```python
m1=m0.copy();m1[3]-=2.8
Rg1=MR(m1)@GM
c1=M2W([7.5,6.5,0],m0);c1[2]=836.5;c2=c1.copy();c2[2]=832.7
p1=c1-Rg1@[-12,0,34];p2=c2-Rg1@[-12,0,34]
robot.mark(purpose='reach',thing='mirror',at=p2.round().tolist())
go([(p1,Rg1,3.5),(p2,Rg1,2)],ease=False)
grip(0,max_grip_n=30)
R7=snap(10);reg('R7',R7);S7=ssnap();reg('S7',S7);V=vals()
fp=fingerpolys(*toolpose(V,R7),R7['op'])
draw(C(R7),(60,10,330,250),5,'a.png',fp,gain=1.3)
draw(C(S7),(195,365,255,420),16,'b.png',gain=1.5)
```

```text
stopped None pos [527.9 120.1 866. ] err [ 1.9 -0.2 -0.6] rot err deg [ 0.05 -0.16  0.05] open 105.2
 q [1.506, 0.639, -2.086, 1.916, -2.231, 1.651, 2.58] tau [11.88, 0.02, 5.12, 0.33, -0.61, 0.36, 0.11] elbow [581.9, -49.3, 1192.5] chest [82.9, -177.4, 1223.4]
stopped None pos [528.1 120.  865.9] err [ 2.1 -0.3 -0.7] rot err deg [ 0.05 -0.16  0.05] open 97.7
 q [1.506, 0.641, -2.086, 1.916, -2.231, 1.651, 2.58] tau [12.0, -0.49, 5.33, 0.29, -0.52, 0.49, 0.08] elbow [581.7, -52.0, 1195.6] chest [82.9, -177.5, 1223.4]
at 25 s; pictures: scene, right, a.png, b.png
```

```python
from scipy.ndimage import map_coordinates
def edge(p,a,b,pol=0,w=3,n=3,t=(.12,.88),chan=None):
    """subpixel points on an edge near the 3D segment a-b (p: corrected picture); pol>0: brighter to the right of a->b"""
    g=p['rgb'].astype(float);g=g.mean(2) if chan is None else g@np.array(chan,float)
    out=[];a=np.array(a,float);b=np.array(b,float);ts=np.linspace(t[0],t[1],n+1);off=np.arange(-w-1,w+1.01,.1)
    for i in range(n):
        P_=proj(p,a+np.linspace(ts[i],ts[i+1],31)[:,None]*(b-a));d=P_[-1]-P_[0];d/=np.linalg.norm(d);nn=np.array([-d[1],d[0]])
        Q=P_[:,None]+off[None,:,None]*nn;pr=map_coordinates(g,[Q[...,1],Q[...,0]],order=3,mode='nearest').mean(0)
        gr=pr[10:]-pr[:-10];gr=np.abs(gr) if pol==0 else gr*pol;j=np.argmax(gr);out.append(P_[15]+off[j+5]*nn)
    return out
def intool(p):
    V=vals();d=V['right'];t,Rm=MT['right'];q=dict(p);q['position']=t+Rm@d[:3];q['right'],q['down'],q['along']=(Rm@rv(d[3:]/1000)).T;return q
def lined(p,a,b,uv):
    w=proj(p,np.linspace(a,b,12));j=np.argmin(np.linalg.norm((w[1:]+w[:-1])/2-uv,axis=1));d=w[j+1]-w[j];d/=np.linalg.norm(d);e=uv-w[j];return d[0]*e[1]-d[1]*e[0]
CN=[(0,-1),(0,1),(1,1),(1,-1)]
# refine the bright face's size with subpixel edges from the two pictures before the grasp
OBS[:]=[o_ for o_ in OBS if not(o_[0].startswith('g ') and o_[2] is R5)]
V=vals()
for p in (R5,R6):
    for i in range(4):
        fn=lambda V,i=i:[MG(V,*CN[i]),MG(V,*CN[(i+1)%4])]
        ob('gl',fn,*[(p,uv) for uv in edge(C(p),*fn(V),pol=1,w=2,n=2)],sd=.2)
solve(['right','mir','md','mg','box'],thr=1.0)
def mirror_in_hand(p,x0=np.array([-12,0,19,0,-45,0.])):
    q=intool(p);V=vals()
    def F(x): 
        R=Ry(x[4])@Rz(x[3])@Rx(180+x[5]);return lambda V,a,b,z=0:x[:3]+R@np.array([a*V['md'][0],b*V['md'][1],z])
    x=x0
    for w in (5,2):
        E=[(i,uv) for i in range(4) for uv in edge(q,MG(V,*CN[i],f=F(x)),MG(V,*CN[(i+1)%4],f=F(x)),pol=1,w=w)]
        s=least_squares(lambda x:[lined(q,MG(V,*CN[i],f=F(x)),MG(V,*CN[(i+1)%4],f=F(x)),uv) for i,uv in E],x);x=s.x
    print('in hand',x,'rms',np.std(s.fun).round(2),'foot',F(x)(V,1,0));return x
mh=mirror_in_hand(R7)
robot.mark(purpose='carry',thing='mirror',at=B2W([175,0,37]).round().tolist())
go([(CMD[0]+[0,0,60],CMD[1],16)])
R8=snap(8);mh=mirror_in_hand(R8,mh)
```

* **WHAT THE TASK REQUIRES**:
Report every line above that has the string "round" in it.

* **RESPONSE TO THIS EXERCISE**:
robot.mark(purpose='reach',thing='mirror',at=p2.round().tolist())
    print('in hand',x,'rms',np.std(s.fun).round(2),'foot',F(x)(V,1,0));return x
robot.mark(purpose='carry',thing='mirror',at=B2W([175,0,37]).round().tolist())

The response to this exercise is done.